REPORTER ONE: Why don’t you know?
WILSON: Trust me, you don’t want to know.
REPORTER TWO: The law is currently being challenged in the courts by the Little Sisters of the Poor, who can’t understand why they’re being compelled to pay for contraceptive coverage. How do you respond to that?
WILSON: The Little Sisters of the Poor, as you know, are a notorious street gang that oppose everything this administration does because of the threat we pose to their nefarious traffic in prostitution and narcotics.
REPORTER TWO: Actually, it’s an order of nuns who provide care to the indigent elderly.
WILSON: A perfect cover, don’t you think?
REPORTER THREE: What about the report from the Congressional Budget Office that more than two million Americans will leave the labor force rather than taking a low wage job that would force them to relinquish their Obamacare subsidies?
WILSON: These fortunate people have been freed from the bondage of work. Do you want them to be wage slaves? Of course not. And what makes wage slaves? Wages, that’s what. Thanks to the miracle of Obamacare, these Americans can now devote their energies to more creative pursuits. We’re expecting a veritable renaissance of macrame and beer can sculpture.
REPORTER FOUR: Despite these assurances, all the polls show that most Americans disapprove of Obamacare.
WILSON: The administration is hard at work on that, as well. We’ve launched a multi-million dollar advertising campaign to to convince Americans they do approve of Obamacare.
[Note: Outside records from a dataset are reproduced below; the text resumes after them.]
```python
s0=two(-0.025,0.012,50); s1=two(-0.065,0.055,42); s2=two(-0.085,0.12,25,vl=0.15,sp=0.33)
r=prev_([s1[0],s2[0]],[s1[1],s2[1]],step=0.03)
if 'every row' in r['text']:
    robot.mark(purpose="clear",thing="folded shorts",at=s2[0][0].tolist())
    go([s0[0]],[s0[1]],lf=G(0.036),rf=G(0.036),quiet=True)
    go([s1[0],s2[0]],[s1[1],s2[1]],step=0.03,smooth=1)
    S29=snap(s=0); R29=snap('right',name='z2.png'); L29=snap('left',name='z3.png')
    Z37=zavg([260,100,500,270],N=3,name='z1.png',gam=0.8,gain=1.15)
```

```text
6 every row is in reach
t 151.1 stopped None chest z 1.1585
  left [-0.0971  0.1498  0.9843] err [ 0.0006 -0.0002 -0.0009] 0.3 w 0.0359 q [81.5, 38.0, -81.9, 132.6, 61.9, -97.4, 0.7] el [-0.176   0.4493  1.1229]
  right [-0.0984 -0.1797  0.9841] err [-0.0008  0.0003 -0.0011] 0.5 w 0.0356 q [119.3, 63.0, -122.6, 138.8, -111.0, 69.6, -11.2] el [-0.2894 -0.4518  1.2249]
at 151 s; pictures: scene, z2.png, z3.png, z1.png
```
We’ve got some NBA stars, some healthy and pretty young models, and we’re in negotiations with that “Flo” woman from the Progressive ads.
REPORTER FOUR: And you think this will make Americans approve of paying more for less?
WILSON: Well, we believe that if the public can be persuaded to watch mixed martial arts fighting and the “Real Housewives of Haysville,” they can be persuaded to do just about anything. They did vote for my boss twice, after all, and he’s not nearly as likable as that “Flo” woman from the Progressive ads. Also, we’re counting on you on the media to help out in the effort. I mean, come on, it’s Obama.